Эта ласковая насмешка автора над своими же положительными героями скрашивает, до некоторой степени, неуклюжесть его произведения. С другой стороны, тех же результатов достигает и противоположный прием: он награждает симпатичными чертами героев противного лагеря, хотя и не в той мере, как это делает такой специалист по части буржуазных протестов против буржуазности, как Зудерман.
Перевод пьесы сделан хорошо, хотя напрасно переводчик передал дословно такие исключительно польские выражения, как напр., ‘собачья кровь’, это бранное слово нужно было заменить другим соответствующим. Странно также, почему один артист употребляет слова: пан, панна, другой — господин, госпожа, третий — мсье, мадам. Желательно бы больше единообразия, хотя, может быть, вина здесь лежит не на переводчике, а скорее на артистах.
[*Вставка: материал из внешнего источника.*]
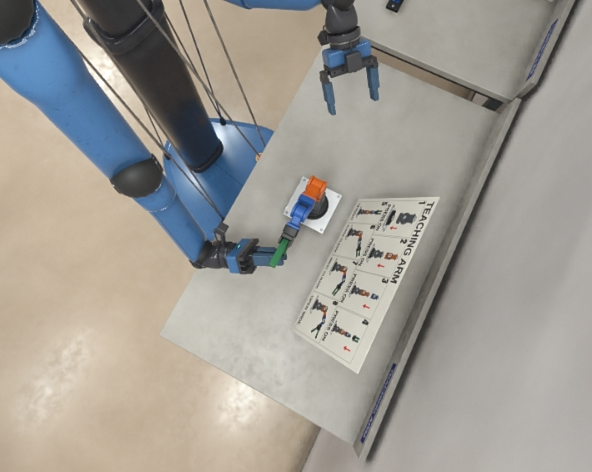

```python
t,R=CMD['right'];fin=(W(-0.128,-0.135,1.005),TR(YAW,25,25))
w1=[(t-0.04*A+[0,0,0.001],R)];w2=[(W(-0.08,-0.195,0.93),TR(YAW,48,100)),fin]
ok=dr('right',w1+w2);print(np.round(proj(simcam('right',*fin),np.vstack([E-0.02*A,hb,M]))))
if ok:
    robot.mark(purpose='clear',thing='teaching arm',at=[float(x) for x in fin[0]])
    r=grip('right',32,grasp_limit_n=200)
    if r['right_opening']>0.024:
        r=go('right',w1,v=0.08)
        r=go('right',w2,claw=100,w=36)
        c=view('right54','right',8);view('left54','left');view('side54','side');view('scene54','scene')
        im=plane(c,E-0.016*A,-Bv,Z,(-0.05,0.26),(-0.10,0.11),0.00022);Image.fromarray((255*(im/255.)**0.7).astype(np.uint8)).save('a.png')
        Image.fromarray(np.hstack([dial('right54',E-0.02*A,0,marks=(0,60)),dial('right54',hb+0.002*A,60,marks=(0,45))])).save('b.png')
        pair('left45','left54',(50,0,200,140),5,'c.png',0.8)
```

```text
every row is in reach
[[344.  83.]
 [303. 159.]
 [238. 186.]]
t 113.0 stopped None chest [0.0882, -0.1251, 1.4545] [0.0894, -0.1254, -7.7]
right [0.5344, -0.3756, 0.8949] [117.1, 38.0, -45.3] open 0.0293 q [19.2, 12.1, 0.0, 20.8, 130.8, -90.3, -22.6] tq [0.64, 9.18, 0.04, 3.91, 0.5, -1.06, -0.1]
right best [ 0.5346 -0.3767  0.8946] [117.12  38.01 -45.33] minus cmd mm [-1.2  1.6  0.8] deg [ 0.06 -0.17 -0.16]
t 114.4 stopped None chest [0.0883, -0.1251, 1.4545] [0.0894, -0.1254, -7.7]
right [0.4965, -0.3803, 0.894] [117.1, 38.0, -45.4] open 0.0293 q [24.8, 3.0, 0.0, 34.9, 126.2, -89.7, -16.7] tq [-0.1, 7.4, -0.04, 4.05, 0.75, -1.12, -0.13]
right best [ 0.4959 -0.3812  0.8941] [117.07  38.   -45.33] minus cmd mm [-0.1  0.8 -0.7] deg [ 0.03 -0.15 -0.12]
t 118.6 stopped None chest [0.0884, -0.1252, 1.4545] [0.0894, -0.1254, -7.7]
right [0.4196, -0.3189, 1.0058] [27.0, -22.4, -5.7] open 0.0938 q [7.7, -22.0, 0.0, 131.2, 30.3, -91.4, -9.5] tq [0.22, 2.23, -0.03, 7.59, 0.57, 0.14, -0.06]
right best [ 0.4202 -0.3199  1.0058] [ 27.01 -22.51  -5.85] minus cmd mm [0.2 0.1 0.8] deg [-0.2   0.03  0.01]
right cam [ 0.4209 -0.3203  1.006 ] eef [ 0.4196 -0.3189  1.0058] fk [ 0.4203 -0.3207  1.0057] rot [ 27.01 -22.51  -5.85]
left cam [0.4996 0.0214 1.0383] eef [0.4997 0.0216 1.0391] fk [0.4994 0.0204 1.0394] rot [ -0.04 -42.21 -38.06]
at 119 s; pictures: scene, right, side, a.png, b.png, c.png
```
Перехожу к исполнению, Г-жа Юренева в заглавной роли, — почему-то не захотела выбиться из шаблонных приемов ‘таланта, поглощаемого средой’, и не воспользовалась всем тем материалом, который был предоставлен ей автором, — и который, повторяю, мог бы скрасить излишнюю подчеркнутость этой роли. Те наивные, нелепые и умилительно-смешные речи, которые Кисилевский влагает в уста своей Юльке приняты талантливой артисткой слишком всерьез. Она говорила их торжественным тоном, вместо того грациозно-ребячливого, трогательно-наивного, которым она владеет в таком совершенстве (напр., в пьесе ‘Ради счастья’). Только иногда, местами ‘она поднималась до истинного уровня своего дарования — напр., в 3 акте, когда Юлька рассказывает сказку о ‘принце на извозчике’, в сцене с женихом, когда тот обещает ей позировать, — но места эти не могли искупить общего не совсем верного тона…
Г. Глаголин — в роли комически-симпатичного поэта Юрия Боренского — был на своем месте. Он удачно вибрировал между смешными и привлекательными сторонами Боренского, не переходя ни в ту, ни в другую сторону, и дал цельный, верный и живой образ. Искренность, поэтичность и благородство Юрия нисколько не затемнялись его мальчишески-протестантскими поступками, вызывающими сочувственный смех… Г-н Баратов в мимолетной роли ‘цыгана’ Бронина играл широко и энергично. Буржуазную матушку изображала г-жа Свободина-Барышева, с тем же тактом и сдержанностью, как и г-жу Жувнель в ‘Секрете Полишинеля’.
Пьеса вызвала некоторое недоумение странной своей постановкой. Начать с того, что между вторым и третьим актом занавес опускается на одно мгновение только, так что публика принимает два акта за один, и по окончании спектакля долго остается в театре, полагая, что последнее действие еще впереди. Потом, конец последнего действия, очень сильный по замыслу автора, выходит каким-то скомканным и недоговоренным, ввиду того, что злополучный занавес опять опускается скорее, чем нужно. Портрет Короленки упорно провисел все 4 действия в квартире буржуазно-польской семьи.